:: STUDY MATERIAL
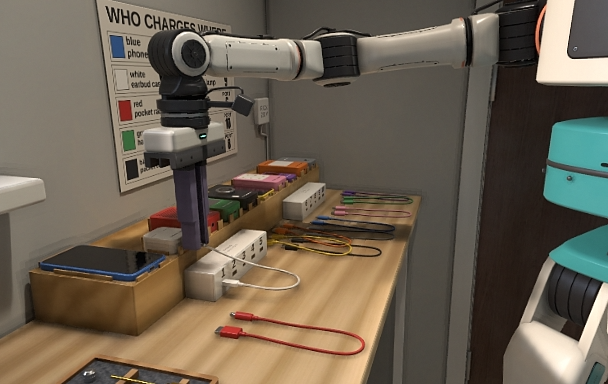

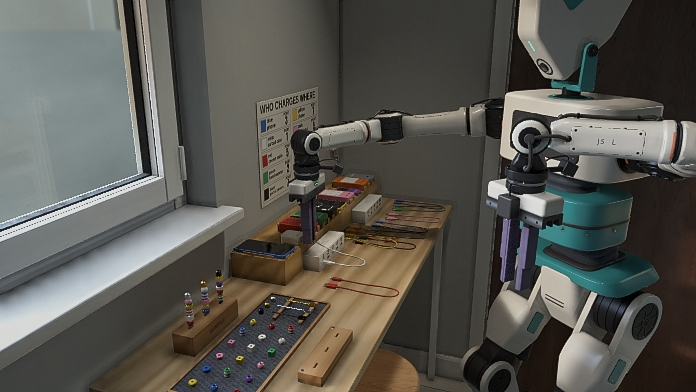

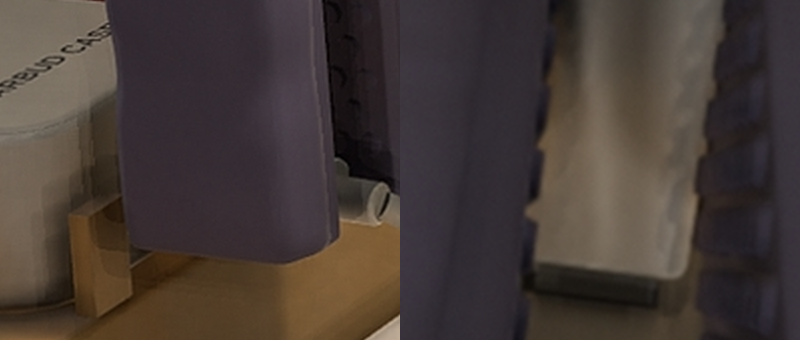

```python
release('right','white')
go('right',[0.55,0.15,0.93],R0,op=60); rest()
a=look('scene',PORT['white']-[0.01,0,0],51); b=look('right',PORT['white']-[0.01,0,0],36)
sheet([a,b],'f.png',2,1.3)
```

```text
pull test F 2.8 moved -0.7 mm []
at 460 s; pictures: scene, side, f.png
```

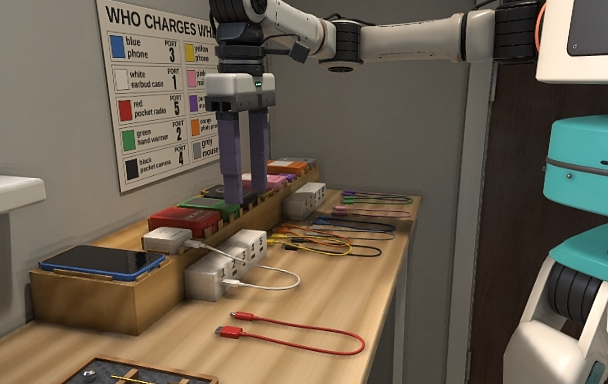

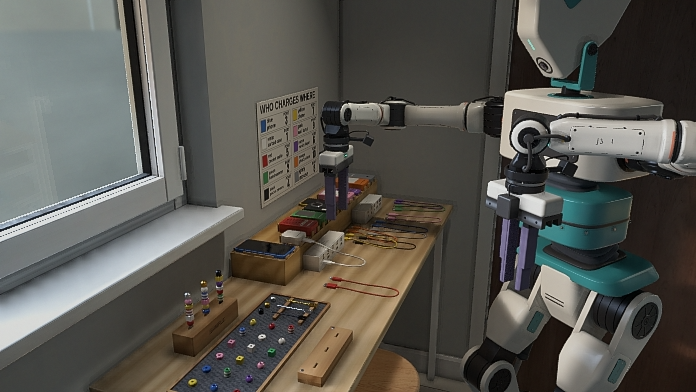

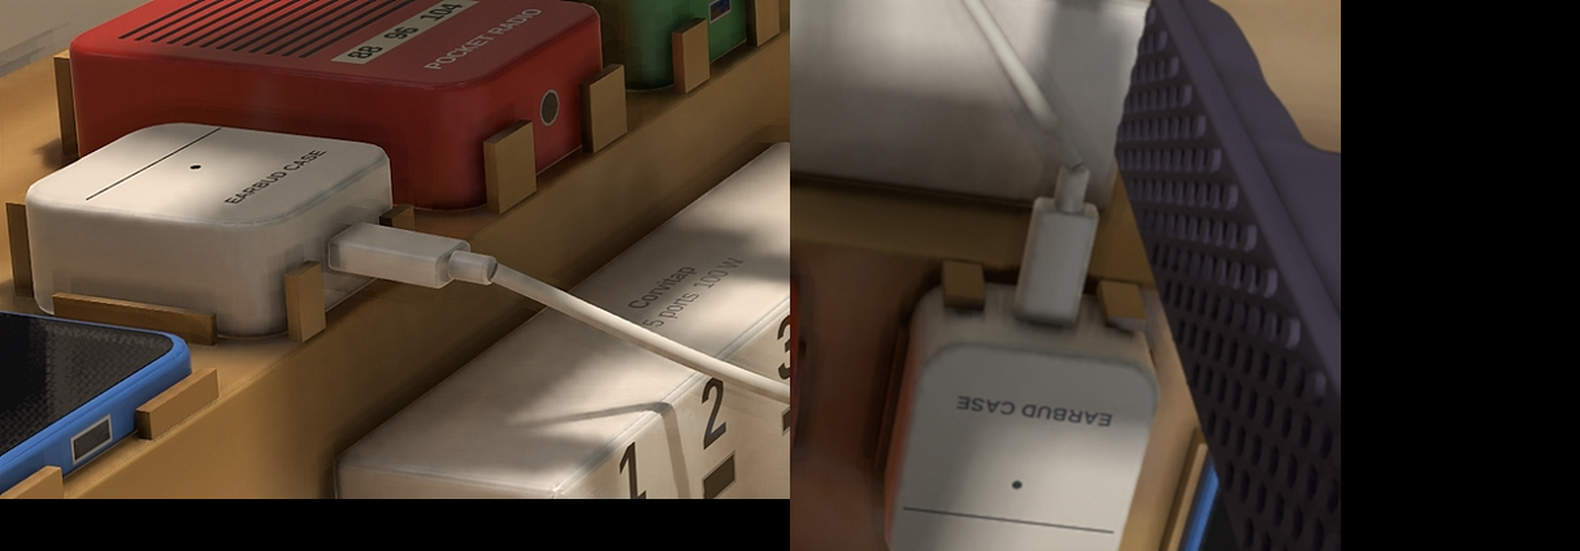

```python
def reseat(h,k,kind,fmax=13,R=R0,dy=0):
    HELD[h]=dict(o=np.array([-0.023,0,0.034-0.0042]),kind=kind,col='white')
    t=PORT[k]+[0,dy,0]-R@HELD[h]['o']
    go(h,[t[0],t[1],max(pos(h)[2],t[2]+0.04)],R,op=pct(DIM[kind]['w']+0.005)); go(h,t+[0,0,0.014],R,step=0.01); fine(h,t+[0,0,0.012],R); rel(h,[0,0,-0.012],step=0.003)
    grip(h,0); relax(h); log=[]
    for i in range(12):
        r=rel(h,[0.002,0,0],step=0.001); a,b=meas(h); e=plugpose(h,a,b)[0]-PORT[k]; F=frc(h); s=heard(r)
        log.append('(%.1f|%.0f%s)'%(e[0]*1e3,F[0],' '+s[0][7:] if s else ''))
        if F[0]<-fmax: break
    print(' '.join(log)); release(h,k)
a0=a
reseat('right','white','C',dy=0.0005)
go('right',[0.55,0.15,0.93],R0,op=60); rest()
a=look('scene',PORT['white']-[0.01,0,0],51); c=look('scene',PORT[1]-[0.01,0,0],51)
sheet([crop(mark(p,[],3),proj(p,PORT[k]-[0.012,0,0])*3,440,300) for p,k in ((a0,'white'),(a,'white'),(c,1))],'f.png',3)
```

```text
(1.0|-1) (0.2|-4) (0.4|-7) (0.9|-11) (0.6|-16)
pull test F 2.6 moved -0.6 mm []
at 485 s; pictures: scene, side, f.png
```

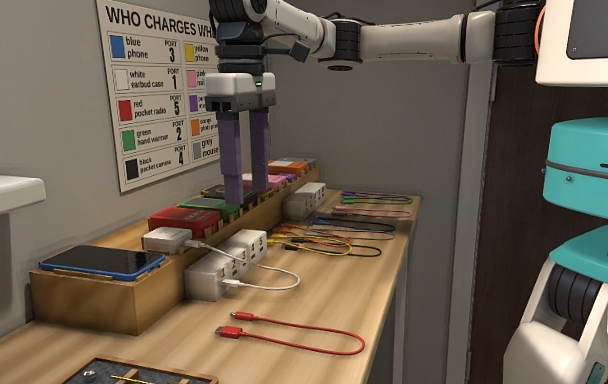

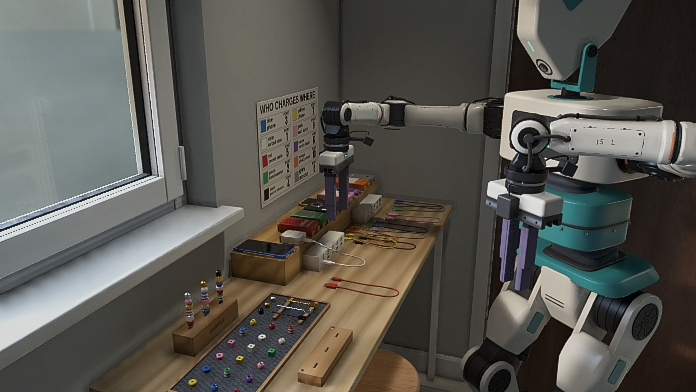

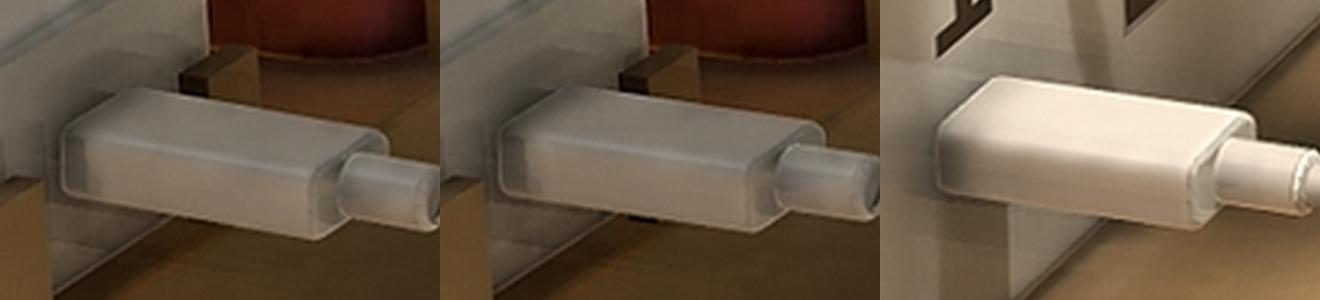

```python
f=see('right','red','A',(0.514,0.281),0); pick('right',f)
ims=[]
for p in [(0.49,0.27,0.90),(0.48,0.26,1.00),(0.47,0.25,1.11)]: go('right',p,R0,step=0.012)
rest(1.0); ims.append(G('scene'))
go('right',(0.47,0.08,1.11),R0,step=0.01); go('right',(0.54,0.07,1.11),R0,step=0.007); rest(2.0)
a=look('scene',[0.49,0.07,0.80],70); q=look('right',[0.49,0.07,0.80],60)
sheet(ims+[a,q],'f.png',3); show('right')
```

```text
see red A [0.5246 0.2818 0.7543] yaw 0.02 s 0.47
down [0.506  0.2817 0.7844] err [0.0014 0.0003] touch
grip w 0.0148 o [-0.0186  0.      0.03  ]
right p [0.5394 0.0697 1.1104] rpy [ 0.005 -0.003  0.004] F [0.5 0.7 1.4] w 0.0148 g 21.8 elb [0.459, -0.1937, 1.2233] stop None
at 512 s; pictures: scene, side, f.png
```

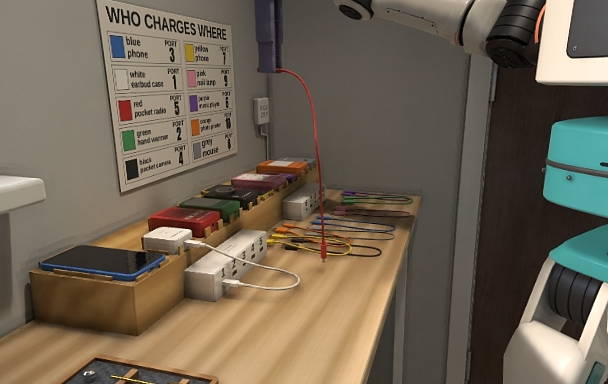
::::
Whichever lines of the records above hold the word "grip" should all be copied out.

    grip(h,0); relax(h); log=[]
grip w 0.0148 o [-0.0186  0.      0.03  ]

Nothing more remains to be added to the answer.